What speed can a tram develop on an uphill slope of 10 °, having four electric motors of 55
What speed can a tram develop on an uphill slope of 10 °, having four electric motors of 55 kW each, if the weight of the tram with passengers is 30 tons, and the friction coefficient is 0.05?
∠α = 10 °.
P1 = 55 kW = 55000 W.
m = 30 t = 30,000 kg.
g = 10 m / s2.
n = 4.
μ = 0.05.
V -?
Since the tram moves uniformly, it means, according to 1 Newton’s law, the effect of forces on it is compensated.

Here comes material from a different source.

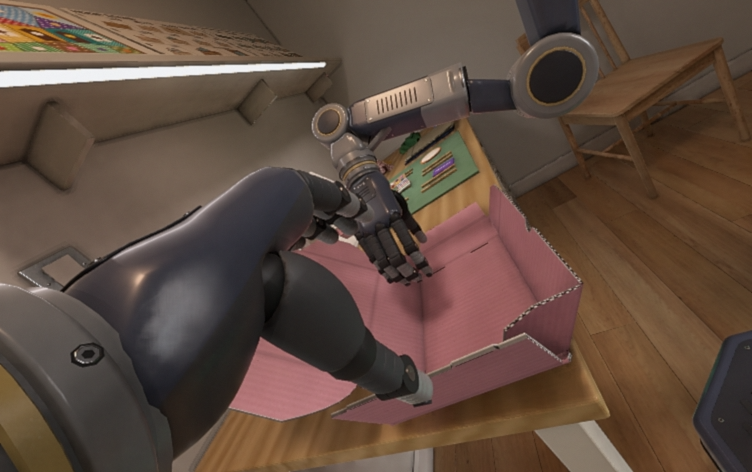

F + Ftr + N + m * g = 0 – vector.
ОХ: F – Ftr – m * g * sinα = 0
OU: N – m * g * cosα = 0.
N = m * g * cosα.
F = Ftr + m * g * sinα.
Ftr = μ * N = μ * m * g * cosα.
F = μ * m * g * cosα + m * g * sinα = (μ * cosα + sinα) * m * g.
The power P of the tram with uniform movement is expressed by the formula: P = F * V = (μ * cosα + sinα) * m * g * V.

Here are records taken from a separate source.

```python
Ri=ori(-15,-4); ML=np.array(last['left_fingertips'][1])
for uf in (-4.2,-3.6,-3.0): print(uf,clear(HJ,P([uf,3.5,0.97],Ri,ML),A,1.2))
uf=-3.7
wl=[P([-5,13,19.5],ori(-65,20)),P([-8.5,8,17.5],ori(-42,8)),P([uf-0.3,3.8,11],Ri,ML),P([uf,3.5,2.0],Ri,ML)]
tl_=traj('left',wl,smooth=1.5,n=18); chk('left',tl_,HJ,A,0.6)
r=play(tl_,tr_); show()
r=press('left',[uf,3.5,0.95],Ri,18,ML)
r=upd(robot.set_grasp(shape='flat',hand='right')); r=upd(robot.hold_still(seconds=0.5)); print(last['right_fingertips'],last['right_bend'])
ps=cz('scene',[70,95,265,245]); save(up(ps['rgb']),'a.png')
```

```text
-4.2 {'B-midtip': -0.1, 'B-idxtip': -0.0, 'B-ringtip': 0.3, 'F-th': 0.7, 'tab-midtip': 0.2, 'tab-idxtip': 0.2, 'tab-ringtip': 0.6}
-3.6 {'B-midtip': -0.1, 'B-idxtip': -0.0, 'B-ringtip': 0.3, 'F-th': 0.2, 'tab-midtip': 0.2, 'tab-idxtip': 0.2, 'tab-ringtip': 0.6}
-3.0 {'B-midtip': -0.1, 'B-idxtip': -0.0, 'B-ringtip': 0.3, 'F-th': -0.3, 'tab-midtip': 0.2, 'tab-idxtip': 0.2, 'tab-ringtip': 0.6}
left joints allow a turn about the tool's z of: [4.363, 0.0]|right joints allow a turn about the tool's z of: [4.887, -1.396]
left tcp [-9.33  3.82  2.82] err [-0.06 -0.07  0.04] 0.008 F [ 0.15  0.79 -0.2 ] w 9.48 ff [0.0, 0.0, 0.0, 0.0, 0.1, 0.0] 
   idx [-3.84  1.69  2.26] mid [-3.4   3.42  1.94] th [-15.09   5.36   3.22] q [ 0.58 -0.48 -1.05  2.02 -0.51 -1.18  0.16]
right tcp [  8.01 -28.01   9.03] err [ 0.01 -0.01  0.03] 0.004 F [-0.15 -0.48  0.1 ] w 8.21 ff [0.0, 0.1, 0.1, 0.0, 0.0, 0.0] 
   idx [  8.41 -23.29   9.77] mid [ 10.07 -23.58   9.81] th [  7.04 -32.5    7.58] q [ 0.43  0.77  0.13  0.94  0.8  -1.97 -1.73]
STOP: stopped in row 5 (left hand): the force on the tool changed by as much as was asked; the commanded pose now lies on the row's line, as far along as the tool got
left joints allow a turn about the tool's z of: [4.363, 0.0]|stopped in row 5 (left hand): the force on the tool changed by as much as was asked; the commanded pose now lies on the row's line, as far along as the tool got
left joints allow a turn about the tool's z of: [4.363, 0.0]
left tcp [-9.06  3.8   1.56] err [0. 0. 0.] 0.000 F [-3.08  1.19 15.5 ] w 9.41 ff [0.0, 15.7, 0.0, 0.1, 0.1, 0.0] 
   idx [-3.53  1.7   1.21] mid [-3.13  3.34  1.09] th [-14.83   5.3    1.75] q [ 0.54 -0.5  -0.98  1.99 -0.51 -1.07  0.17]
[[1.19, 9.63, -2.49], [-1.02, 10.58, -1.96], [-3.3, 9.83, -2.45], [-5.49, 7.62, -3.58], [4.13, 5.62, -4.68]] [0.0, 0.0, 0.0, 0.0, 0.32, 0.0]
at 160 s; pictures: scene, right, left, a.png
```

P = n * P1, where n is the number of electric motors, P1 is the power of one motor.
(μ * cosα + sinα) * m * g * V = n * Р1.
V = n * Р1 / (μ * cosα + sinα) * m * g.
V = 4 * 55000 W / (0.05 * cos10 ° + sin10 °) * 30000 kg * 10 m / s2 = 3.3 m / s.
Answer: the tram will move at a speed of V = 3.3 m / s.